CASSIOPEIA (D-VTD) und GRIFFIN (Dara-VRD)

Die CASSIOPEIA-Studie (VTD vs. D-VTD bei transplantablen Patienten) zeigte, dass Patienten mit Hochrisikomerkmalen (ISS III oder Hochrisiko-Genetik) offensichtlich nur begrenzt von einer Zugabe von Daratumumab zu VTD in der Induktionstherapie profitieren, trotz beeindruckenden Benefits bezüglich Remissionsqualität für die Gesamtkohorte (CASSIOPEIA-Studie). Ähnliches sieht man in der GRIFFIN-Studie (Dara-VRD vs.
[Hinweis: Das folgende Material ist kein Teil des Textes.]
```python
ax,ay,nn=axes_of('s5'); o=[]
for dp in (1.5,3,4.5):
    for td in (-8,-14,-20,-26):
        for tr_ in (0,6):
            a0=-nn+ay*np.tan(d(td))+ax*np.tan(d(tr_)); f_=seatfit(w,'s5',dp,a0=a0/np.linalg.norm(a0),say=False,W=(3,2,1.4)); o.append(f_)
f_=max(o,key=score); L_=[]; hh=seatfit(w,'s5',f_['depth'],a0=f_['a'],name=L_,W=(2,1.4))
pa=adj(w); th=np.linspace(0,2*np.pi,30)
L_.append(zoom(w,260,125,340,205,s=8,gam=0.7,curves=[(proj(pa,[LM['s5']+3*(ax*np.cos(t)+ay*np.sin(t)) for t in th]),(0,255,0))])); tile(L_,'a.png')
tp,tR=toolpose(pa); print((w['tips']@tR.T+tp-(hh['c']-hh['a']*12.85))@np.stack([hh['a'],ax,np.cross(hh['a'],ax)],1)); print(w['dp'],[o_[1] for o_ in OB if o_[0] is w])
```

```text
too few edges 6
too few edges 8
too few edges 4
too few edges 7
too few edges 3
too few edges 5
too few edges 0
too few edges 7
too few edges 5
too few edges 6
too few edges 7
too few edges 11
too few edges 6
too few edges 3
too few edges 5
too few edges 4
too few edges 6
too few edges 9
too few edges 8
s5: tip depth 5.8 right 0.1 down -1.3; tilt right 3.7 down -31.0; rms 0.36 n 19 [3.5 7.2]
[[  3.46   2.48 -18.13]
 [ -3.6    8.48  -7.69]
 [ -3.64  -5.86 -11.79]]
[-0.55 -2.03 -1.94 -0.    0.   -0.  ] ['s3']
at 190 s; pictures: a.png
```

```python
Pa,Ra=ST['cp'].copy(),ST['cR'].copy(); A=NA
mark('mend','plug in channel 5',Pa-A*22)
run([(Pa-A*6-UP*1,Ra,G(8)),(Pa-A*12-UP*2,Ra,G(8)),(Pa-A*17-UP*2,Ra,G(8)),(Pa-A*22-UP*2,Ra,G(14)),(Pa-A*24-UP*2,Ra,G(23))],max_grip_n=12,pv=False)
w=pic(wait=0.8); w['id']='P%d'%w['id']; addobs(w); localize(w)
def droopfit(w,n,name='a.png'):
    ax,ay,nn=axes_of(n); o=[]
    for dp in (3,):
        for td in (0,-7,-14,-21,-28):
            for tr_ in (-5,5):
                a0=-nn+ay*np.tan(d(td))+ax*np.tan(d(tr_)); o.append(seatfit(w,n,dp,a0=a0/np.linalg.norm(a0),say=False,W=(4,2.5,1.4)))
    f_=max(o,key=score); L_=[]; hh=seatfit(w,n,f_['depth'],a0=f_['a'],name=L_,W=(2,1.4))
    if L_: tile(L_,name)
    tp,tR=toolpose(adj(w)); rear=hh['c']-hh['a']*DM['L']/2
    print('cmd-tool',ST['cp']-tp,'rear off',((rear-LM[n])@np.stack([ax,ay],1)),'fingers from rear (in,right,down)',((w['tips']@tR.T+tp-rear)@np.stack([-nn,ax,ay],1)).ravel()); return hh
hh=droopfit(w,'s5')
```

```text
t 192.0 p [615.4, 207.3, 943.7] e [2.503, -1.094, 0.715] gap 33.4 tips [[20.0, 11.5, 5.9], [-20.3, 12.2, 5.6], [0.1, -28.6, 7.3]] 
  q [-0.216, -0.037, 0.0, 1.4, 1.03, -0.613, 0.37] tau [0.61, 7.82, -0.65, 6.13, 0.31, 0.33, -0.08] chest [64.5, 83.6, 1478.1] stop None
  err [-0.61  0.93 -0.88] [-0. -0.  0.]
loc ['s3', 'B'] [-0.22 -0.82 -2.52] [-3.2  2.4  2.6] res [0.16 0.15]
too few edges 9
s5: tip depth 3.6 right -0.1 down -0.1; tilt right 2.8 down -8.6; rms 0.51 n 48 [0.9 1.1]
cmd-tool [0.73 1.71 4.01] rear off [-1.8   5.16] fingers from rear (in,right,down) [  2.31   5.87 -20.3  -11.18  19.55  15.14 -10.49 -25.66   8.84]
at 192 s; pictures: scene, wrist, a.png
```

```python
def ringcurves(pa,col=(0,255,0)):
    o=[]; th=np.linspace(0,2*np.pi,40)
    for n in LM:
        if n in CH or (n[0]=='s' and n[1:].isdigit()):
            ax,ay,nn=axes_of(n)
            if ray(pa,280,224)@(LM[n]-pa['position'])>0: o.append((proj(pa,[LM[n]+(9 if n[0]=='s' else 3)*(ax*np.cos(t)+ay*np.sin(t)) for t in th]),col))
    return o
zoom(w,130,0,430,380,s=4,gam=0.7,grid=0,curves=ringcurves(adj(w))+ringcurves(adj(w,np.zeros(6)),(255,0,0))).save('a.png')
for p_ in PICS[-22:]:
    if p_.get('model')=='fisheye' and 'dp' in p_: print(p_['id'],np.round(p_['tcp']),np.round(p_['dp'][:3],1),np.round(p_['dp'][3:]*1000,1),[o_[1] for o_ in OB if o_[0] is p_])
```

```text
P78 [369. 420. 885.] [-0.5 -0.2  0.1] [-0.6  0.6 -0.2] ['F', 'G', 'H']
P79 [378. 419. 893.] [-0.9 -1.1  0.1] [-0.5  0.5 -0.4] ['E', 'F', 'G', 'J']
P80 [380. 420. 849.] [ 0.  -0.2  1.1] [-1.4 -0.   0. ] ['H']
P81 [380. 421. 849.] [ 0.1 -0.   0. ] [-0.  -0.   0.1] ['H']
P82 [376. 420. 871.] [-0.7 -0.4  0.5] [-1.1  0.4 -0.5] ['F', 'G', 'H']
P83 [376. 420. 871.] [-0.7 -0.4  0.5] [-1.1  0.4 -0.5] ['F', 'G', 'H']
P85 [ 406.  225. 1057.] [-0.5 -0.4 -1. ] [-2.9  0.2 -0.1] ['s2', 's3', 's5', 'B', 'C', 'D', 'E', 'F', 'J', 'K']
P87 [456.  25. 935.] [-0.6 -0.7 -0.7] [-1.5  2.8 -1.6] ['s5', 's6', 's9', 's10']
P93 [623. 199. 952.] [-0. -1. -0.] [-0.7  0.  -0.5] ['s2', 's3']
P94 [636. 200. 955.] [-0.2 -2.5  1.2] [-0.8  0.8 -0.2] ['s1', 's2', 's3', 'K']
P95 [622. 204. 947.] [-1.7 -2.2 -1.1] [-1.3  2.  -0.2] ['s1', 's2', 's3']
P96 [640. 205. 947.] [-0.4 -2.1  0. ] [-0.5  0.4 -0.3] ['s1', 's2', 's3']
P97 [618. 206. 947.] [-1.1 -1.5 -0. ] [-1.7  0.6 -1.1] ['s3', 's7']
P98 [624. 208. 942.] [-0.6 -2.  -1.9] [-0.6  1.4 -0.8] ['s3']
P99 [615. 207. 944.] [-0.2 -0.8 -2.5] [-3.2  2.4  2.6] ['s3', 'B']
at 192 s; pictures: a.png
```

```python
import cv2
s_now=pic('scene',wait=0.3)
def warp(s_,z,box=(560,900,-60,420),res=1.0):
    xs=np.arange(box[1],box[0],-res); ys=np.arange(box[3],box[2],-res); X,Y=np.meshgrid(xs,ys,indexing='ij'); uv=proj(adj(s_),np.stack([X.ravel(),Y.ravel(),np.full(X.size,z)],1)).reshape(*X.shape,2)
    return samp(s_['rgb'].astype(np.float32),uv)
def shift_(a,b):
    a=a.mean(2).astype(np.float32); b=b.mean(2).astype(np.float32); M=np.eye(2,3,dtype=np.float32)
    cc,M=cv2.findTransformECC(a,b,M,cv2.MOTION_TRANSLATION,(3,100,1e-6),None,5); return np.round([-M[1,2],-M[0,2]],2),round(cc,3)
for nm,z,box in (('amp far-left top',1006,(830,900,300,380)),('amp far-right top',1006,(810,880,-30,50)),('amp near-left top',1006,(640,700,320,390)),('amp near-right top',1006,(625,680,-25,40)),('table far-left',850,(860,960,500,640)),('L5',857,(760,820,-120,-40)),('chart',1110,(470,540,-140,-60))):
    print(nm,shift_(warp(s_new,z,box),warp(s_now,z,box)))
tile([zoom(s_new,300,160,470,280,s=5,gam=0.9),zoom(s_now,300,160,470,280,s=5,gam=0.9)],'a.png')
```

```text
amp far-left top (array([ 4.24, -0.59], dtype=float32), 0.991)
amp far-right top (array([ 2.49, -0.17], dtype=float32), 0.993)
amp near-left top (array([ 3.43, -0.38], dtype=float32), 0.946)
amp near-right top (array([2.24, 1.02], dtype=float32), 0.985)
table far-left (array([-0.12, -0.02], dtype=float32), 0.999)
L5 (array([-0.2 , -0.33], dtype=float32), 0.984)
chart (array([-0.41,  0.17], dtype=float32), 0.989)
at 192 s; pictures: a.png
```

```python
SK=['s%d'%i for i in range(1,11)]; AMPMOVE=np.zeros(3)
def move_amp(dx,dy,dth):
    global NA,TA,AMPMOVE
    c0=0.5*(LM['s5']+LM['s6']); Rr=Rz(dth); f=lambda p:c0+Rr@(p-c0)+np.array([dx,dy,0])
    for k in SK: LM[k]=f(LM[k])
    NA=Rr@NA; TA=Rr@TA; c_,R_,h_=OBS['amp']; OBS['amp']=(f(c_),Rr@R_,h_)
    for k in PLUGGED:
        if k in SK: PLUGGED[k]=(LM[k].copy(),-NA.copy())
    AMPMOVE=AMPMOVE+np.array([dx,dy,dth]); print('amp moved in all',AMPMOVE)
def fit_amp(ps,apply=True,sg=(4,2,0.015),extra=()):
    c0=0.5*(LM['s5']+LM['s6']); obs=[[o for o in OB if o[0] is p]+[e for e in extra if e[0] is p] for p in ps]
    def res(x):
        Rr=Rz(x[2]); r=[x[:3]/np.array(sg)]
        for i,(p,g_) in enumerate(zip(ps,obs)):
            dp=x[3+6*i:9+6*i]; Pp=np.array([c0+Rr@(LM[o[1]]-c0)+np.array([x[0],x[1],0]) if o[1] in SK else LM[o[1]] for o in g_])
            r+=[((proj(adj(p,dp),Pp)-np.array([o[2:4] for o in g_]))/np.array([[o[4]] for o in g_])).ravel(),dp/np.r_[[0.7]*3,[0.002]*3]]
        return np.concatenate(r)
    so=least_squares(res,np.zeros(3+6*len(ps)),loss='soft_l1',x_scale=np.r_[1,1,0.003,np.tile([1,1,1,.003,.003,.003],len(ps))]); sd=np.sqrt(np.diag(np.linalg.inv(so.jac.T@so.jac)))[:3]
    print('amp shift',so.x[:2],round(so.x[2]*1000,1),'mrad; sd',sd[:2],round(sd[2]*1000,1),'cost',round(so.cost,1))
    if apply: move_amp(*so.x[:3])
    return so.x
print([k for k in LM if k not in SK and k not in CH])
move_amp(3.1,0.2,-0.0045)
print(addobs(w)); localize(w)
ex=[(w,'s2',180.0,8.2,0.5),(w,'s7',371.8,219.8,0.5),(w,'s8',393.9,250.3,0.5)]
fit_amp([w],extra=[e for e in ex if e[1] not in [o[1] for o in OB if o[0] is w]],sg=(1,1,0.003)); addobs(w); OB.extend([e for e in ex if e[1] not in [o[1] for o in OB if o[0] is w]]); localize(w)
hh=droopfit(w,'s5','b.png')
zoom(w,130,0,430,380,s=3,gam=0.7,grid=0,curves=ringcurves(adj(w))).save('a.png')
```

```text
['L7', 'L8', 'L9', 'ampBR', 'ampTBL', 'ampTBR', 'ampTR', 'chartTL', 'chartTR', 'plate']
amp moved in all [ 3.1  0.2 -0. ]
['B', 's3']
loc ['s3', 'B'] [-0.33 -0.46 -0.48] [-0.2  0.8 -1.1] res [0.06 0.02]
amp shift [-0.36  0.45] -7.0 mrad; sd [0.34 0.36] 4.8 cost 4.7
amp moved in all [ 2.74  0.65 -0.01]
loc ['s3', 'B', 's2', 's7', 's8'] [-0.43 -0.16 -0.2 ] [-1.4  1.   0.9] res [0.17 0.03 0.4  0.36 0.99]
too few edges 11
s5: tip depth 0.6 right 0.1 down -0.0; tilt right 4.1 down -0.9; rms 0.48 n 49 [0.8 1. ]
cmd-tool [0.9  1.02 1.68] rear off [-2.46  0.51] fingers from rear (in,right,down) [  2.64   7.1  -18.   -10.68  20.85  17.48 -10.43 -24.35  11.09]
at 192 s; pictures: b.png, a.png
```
VRD bei transplantablen Patienten). Dies steht in einem gewissen Widerspruch zu z. B. den Daten der POLLUX-Studie (Dara-RD vs. RD in RRMM), wo sich für diese Gruppe ein Vorteil zeigte. Möglicherweise bringt ein „sequencing“, d. h. der Einsatz von Daratumumab nach der Transplantation, hier Vorteile. Studien, die diese Frage adressieren, laufen bereits. Dr. Richardson merkte an, dass Vierfach-Kombinationen in der Erstlinientherapie auch mit mehr Toxizität behaftet sind, was sich negativ auf den Therapieerfolg auswirken kann. Auch ist der „mutational burden“ der Myelomzellen im Rezidiv nach Hochdosis-Melphalan etwa dreimal höher, was mit zu einem schlechten Langzeit-Outcome beitragen könnte.

Abstimmungsergebnis:
56 % der Befragten würden D-VRD als Induktion geben, vorher waren es 52 %, also ein klares Bekenntnis zu den Vierfach-Kombinationen als Induktionstherapie bei jungen transplantablen Patienten. Patientenbeispiel: 61 Jahre alt, ohne signifikante Komorbiditäten, mit 1q21+ & t(4;14)

Stellenwert der autologen Transplantation

Die frühe autologe Transplantation in der Erstlinientherapie stellt bei Hochrisikopatienten immer noch den Standard dar (siehe z. B. Follow-up-Daten der EMN02/HO95-Studie VMP vs. ASCT, Abstr. 142), bei Patienten mit Standardrisiko wird dieses Vorgehen hingegen durchaus kontrovers diskutiert. So können mit modernen Kombinationen (KRD oder D-KRD) bei einem hohen Prozentsatz der Patienten MRD-negative Remissionen induziert werden, und das Gesamtüberleben mit später Transplantation ist bemerkenswert (8-Jahre-Follow-up der IFM 2009 Studie, Perrot A et al, Abstract 143; nur etwa 75 % der für eine spätere Transplantation geplanten Patienten erhielten dann allerdings tatsächlich diese Behandlung). Daher wird spekuliert, dass in Zukunft möglicherweise (z. B. MRD-gesteuert) bei diesen Patienten auf eine frühe Transplantation zugunsten eines antikörperhaltigen Quadruplets mit entsprechender Erhaltungstherapie verzichtet werden kann. Derzeit wird die frühe Transplantation auch bei Standardrisikopatienten empfohlen.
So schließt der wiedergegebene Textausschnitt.